Она засмеялась, радуясь и такому.
– Человеческое притворство хитро и многогранно, - дополнил он, - но кто сумеет избавиться от него, тот станет истинно свободным. Я очень стараюсь быть таким.
– Ты хочешь быть свободным в коллективе? Разве это возможно? Не лучше ли, когда твоя маленькая мечта совпадает с огромной, величавой целью всего общества?
Они опять начали спорить, воздвигая стену.
– По мне, - продолжала каменщица, - удобнее шагать вместе со всеми, единой колонной, шаг в шаг…
– Даже если ведут в пропасть? – не удержавшись, подкузьмил он, огорчённо недоумевая, почему часто два нормальных человека, более чем симпатизирующих друг другу, вынуждены спорить и расходиться, недовольные больше всего собой. Он не понимал, что так, высекая искры, сильные характеры обтачиваются, чтобы теснее слиться в одно целое, не подверженное никаким внешним испытаниям.
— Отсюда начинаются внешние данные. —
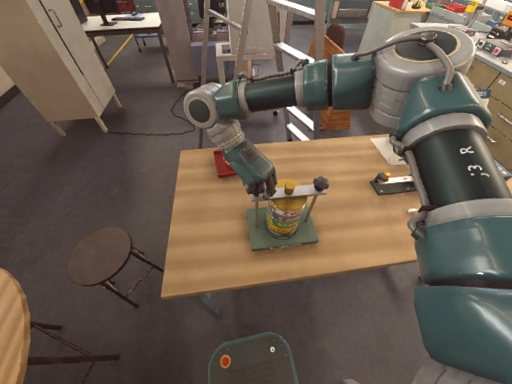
Обидчиво помолчав, она невыразительно уронила в темноту:
– Не каждому дано знать об этом.
– Потому и надо всегда и во всём иметь собственную, обдуманную точку зрения, - не уступал он, проклиная несдержанность, постыдную по отношению к неопытной девушке.
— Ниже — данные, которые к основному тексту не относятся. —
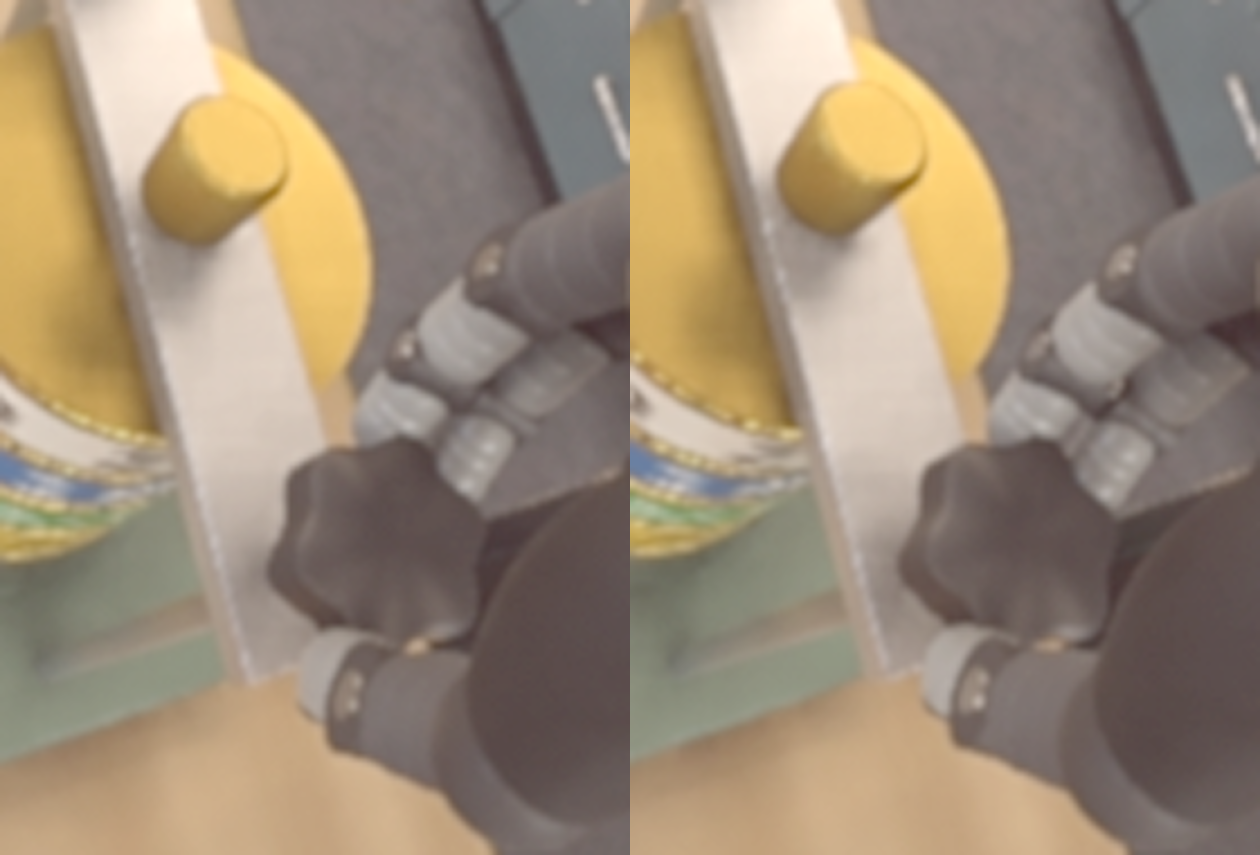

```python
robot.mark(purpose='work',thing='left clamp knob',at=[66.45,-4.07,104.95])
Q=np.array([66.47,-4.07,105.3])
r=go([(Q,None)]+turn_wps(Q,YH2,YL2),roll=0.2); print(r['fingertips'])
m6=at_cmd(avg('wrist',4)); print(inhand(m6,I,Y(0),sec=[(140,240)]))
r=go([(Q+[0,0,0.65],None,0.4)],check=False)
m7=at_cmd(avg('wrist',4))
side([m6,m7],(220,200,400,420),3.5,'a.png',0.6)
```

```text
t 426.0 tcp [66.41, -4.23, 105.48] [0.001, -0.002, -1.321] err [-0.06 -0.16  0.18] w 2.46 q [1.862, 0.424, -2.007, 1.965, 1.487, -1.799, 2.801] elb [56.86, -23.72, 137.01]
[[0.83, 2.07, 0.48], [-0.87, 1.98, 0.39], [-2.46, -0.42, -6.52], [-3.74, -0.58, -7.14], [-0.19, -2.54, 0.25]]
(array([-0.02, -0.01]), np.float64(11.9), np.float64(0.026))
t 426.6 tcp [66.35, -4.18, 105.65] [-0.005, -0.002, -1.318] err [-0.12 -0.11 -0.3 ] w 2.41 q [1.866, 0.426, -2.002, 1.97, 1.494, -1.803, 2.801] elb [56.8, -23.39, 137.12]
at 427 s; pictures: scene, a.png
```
Она тяжело вздохнула, чуть сбилась с шага не колонны, а двоих, и, выправившись, миролюбиво, как он хотел, попеняла:
– Нет, ты всё же очень трудный человек.
– А ты путаешь понятия мечты и цели, - понесло философа на стену. – По мне мечта – чувство сугубо личное, потаённое и неопределённое, романтическое и духовное, никогда не знаешь, свершится ли оно, и тем привлекательно и дорого. А цель – категория коллективная и приземлённая, материальная и прагматичная. Правда, существуют личные цели, но они недостижимы без коллективных усилий, все о них знают, и их нередко специально выпячивают, чтобы выглядеть успешным и перспективным. Цель – всего лишь материальная веха на пути достижения мечты. Мечта уводит за цель и, по сути дела, недостижима. А если они совпадают, то это тупик жизни. Например, мечтой может быть счастье и благоденствие близких, а целями-вехами для этого – устройство близких на хорошую работу, приобретение для них приличного жилья и т.д. Когда говорят, что нашей целью является построение коммунистического общества равных и всем довольных, то намеренно подменяют понятия: неопределённую мечту выдают за реально достижимую цель.
Запутавшись в собственном словоблудии, Владимир разозлился и на себя, и на неё за то, что почему-то обязан так говорить. Чутко уловив его раздражение, Зося перебила:
– Володя, зачем ты разговариваешь со мной, как с девчонкой-несмышлёнышем? Сам-то далеко от меня ушёл?
Опомнившись, он примирительно покаялся:
– Отстал, Зося, безнадёжно отстал.
– Давай тогда пройдёмся молча.
Но молча не получилось. Они опять говорили много и горячо, стараясь не касаться болезненных тем его индивидуализма и её коллективизма, привыкая друг к другу, и учась быть терпимыми, особенно пылкая и категоричная Зося. Это была встреча сближения, а не разлада, как прежние.